Yes, and this is the music-specific trap. A detector that scores the full mix can key on the arrangement and mastering rather than the performer. Desblancs, Meseguer-Brocal, Hennequin and Moussallam (ISMIR 2024) found that singer-identification models built on full mixtures encode the instrumental background more than the voice, and degrade sharply on cloned singers. So a flag on a full-mix track may be reacting to the production, the accompaniment, or the codec, none of which tell you whether the vocal was cloned. The one case that defeats every deployed family is the partly-AI song, a human take over a generated backing or the reverse, where no tool reliably says which part is synthetic.
What would a trustworthy flag be reading?
A trace grounded in the music rather than the container.
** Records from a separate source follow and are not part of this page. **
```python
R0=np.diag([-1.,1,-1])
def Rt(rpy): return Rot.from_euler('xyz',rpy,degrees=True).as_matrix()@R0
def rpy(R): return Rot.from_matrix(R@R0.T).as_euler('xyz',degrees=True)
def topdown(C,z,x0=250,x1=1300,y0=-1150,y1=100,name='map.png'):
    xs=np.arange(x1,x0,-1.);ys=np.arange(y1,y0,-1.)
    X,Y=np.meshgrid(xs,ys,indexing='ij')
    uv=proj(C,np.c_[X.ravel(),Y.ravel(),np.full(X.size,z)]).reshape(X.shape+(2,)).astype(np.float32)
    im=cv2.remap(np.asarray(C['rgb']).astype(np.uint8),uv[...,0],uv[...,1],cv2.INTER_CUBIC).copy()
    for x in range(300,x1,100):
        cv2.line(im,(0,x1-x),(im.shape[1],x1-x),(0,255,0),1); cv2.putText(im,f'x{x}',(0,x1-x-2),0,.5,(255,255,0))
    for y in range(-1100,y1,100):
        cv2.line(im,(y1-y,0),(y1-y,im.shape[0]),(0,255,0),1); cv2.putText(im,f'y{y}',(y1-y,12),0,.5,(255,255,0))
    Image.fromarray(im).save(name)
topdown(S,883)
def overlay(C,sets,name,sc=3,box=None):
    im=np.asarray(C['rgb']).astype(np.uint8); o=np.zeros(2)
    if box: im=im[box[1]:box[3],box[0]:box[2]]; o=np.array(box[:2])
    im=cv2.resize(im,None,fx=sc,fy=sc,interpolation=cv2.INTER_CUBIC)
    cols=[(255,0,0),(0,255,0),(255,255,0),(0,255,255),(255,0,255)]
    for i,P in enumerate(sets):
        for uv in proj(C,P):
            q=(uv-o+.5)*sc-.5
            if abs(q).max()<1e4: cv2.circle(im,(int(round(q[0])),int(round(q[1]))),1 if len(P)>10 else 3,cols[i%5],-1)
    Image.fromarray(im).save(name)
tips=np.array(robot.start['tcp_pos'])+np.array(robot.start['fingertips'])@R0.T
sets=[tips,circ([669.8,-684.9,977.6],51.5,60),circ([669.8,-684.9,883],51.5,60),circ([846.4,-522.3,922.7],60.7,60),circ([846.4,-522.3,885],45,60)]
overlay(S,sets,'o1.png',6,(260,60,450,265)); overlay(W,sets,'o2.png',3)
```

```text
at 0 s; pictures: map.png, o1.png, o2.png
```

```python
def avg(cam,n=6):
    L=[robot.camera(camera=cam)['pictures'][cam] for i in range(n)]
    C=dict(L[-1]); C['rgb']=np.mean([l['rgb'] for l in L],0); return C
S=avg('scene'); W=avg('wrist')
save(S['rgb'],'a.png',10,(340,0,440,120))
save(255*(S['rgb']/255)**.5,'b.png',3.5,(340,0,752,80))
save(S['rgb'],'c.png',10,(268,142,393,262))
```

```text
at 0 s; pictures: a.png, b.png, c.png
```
The strongest research systems start from a large self-supervised speech model and add a graph back-end, and their learned representations generalize across generators better than a raw spectral fingerprint (Zang, Zhang, Heydari, Duan, ICASSP 2024). Music-aware models go further: SingGraph adds a music-understanding model for pitch and rhythm alongside the speech model for lyrics, and Chen, Wu, Jang and Lee (2024) report relative equal-error-rate improvements of 13.2 percent on seen singers and 24.3 percent on unseen singers over a strong baseline. A different family drops the signal fingerprint entirely and reads the transcribed lyrics, holding around 85 to 90 percent on an unseen generator where a spectral detector collapses to 56.9 percent (Frohmann, Epure, Meseguer-Brocal, Schedl, Hennequin, 2025). A flag resting on musical structure or the words is worth more than one that could be reading the master, though even these fall on a generator they never saw.
Why do two music detectors flag different tracks?
Because they read different traces and trained on different generators. The gap shows the moment a song comes from an unfamiliar model: the same simple detector that scores 100 percent on the versions it trained on falls to 39.83 percent on an unseen version (Afchar et al., 2025), and the SingFake system rises from a 4.62 percent equal error rate on seen singers to 42.77 percent on an unseen language or musical style (Zang et al., 2024). And a deployed commercial detector was “easily fooled by simply resampling audio to 22.05 kHz,” a change no listener would notice (Cros Vila, Sturm, Casini, Dalmazzo, 2025). So one tool can flag a track another passes, purely because of what each was fed and where each draws its line. Why that happens in detail is covered in why do two music detectors disagree.
So how should you treat a flag?
As a first-pass signal, not a verdict. Ask what the detector could have keyed on besides a cloned vocal: heavy compression, a resample, a dense production it is reading instead of the voice. Test the original file rather than a re-encode, since each re-compression strips more of the evidence, a failure mode covered in does MP3 compression defeat AI music detectors. Run a second method, ideally one that does not read the spectral fingerprint, such as a lyrics-transcript detector, and read agreement between independent readers as confidence rather than proof. A flag says “this resembled my generated examples.” Turning that into “this song was made by a machine” is your job. Putting that judgment to work on one track is the practical question in is this song AI-generated.
Sources
- Afchar, Meseguer-Brocal, Akesbi, Hennequin (2025). A Fourier Explanation of AI-Music Artifacts. ISMIR 2025.
- Afchar, Meseguer-Brocal, Hennequin (2024). Detecting Music Deepfakes Is Easy but Actually Hard.
- Desblancs, Meseguer-Brocal, Hennequin, Moussallam (2024). From Real to Cloned Singer Identification. ISMIR 2024.
- Zang, Zhang, Heydari, Duan (2024). SingFake: Singing Voice Deepfake Detection. ICASSP 2024.
- Chen, Wu, Jang, Lee (2024). Singing Voice Graph Modeling for SingFake Detection. Interspeech 2024.
- Frohmann, Epure, Meseguer-Brocal, Schedl, Hennequin (2025). AI-Generated Song Detection via Lyrics Transcripts. ISMIR 2025.
- Cros Vila, Sturm, Casini, Dalmazzo (2025). The AI Music Arms Race: On the Detection of AI-Generated Music. TISMIR 8(1).